The available safety profiles of RBV are based primarily on the co-administration of RBV with IFN in the treatment of HCV infection and previous RBV monotherapy [36, 37]. The current meta-analysis demonstrated that there was a much higher risk of AEs (anemia, fatigue, headache, and nausea) with the SLR regimen compared with the SL regimen. Therefore, the 12-week or 24-week SL regimen with a lower risk of AEs and similar SVR12 rate compared to SLR regimen seemed to be a suitable therapy.
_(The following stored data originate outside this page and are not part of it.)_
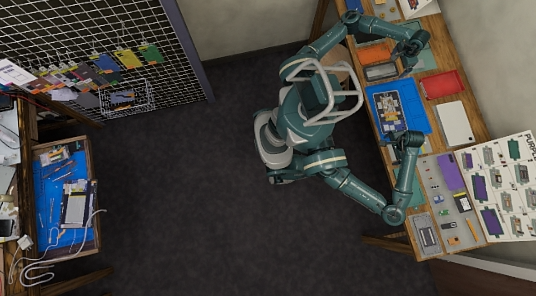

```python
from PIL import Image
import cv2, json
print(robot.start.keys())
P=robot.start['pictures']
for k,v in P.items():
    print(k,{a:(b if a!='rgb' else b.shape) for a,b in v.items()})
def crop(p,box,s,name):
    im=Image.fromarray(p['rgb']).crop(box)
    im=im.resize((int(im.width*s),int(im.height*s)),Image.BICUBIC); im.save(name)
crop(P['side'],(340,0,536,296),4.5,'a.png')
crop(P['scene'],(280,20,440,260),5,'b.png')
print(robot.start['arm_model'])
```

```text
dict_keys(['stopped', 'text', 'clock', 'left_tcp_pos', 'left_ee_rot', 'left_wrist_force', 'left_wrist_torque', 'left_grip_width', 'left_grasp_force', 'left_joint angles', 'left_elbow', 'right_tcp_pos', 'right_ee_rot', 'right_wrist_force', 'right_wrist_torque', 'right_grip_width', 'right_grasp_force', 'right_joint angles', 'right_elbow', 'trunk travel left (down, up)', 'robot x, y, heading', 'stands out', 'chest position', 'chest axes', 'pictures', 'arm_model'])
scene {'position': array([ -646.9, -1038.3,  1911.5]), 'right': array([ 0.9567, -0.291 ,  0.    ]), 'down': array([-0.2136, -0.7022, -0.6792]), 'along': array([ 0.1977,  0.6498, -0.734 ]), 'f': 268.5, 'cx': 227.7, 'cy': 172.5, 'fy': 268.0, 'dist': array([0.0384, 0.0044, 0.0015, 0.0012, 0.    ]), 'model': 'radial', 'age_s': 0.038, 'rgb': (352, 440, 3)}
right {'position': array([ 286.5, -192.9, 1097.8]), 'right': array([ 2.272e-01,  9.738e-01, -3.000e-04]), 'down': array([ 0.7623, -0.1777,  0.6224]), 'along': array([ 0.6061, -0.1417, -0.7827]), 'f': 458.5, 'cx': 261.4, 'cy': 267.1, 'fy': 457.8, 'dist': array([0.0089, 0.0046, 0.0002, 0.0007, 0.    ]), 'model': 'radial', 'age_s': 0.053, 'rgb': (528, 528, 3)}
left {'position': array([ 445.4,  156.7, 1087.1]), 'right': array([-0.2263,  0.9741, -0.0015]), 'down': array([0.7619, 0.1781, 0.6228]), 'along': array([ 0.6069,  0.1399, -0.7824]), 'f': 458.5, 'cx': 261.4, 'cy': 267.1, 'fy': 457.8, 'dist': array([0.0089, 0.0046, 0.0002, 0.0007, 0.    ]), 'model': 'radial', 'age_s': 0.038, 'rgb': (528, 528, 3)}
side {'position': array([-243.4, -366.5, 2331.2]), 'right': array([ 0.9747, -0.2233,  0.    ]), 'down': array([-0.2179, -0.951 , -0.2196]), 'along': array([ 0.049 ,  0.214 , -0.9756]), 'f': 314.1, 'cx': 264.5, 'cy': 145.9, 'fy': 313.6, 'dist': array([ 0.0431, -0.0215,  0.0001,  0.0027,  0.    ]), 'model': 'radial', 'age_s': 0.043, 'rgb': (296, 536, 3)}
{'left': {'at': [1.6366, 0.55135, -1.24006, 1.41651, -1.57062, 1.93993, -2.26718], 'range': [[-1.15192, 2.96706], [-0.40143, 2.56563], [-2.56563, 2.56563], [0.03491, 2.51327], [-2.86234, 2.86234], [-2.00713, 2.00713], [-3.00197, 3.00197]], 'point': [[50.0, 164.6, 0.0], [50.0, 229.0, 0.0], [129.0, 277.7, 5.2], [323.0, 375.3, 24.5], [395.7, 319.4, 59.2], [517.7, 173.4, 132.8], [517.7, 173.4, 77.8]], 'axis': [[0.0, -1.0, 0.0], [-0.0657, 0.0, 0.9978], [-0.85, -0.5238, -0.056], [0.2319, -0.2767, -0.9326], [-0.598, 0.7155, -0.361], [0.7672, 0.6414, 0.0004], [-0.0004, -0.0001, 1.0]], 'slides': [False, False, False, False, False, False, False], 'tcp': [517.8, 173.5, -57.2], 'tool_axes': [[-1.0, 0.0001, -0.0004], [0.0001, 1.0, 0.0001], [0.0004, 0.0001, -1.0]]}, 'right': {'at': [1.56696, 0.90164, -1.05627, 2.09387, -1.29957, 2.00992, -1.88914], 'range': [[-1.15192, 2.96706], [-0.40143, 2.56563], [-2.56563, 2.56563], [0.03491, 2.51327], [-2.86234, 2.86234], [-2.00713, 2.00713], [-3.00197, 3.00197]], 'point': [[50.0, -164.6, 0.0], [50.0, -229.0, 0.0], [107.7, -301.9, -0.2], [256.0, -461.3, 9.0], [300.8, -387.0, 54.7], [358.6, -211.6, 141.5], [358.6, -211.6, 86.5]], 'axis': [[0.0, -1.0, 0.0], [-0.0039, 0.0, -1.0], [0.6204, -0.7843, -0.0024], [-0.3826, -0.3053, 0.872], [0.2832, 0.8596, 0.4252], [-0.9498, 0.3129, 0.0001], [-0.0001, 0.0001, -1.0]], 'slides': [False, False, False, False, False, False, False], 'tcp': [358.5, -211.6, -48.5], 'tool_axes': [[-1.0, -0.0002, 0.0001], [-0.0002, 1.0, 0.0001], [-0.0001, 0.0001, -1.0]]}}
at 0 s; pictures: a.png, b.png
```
Furthermore, this provides a unique opportunity to compare the safety of an RBV-containing and an RBV-sparing regimen in the absence of IFN. Interestingly, there was no difference in the incidence of discontinuation due to AEs between treatment regimens. We speculate that although the addition of RBV to the SL regimen increases the incidence of AEs, these tolerable side effects did not result in a higher rate of discontinuation.
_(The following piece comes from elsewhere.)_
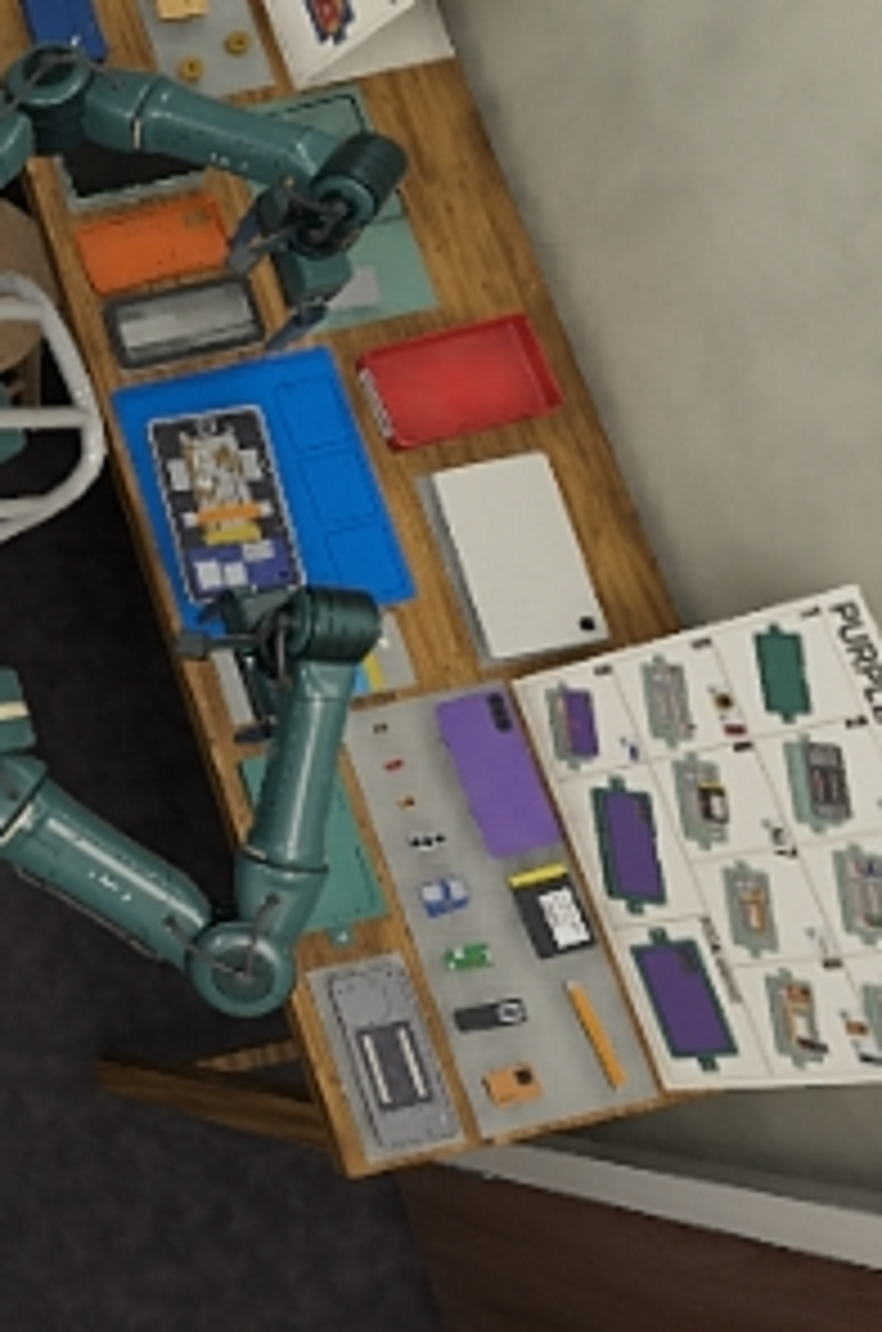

The introduction DAAs, including the SL regimen, was an extraordinary development in the treatment of patients with HCV. However, the very high cost of DAAs (cost per course: SOF, $84,000; SOF plus LDV, $94,500) is always challenging. Therefore, IFN-based therapies remain the preferred standard treatment option for HCV-infected patients, particularly those living in low- and middle-income countries or those paying for treatment out-of-pocket [38]. The addition of RBV to the SL regimen will further increase the financial burden and potential AEs. Thus, the SL regimen is more reasonable for the treatment of patients with HCV. The current preferred IFN-based therapy remains a suitable treatment option for HCV-infected patients and particularly for those with favorable IFN-response characteristics such as the IL28B genotype [39].

The current study has some limitations that must be acknowledged. First, most of the studies included in the analysis enrolled only non-cirrhotic patients. Thus, the results of our analysis may not be applicable to all patients with HCV genotype 1, particularly those with HCV-related cirrhosis. Second, some studies included interventions with a range of treatment doses. Unfortunately, we were unable to perform subgroup analyses according to the drug doses because of the small number of relevant studies identified. Furthermore, we could not accurately evaluate treatment efficacy, especially safety, of each regimen due to the lack of placebo controls.

In conclusion, the SLR regimen for 12 or 24 weeks had a similar efficacy as the SL regimen for the treatment of patients with HCV genotype 1. Although the 8-week SLR regimen showed superior SVR12 to the 8-week SL regimen, the addition of RBV to the SL regimen increased the risk of AEs, as well as the economic burden. Therefore, the 12-week or 24-week SL regimen should be recommended as the first-line treatment for patients with HCV genotype 1 infection, regardless of their prior treatment history and the presence or absence of cirrhosis.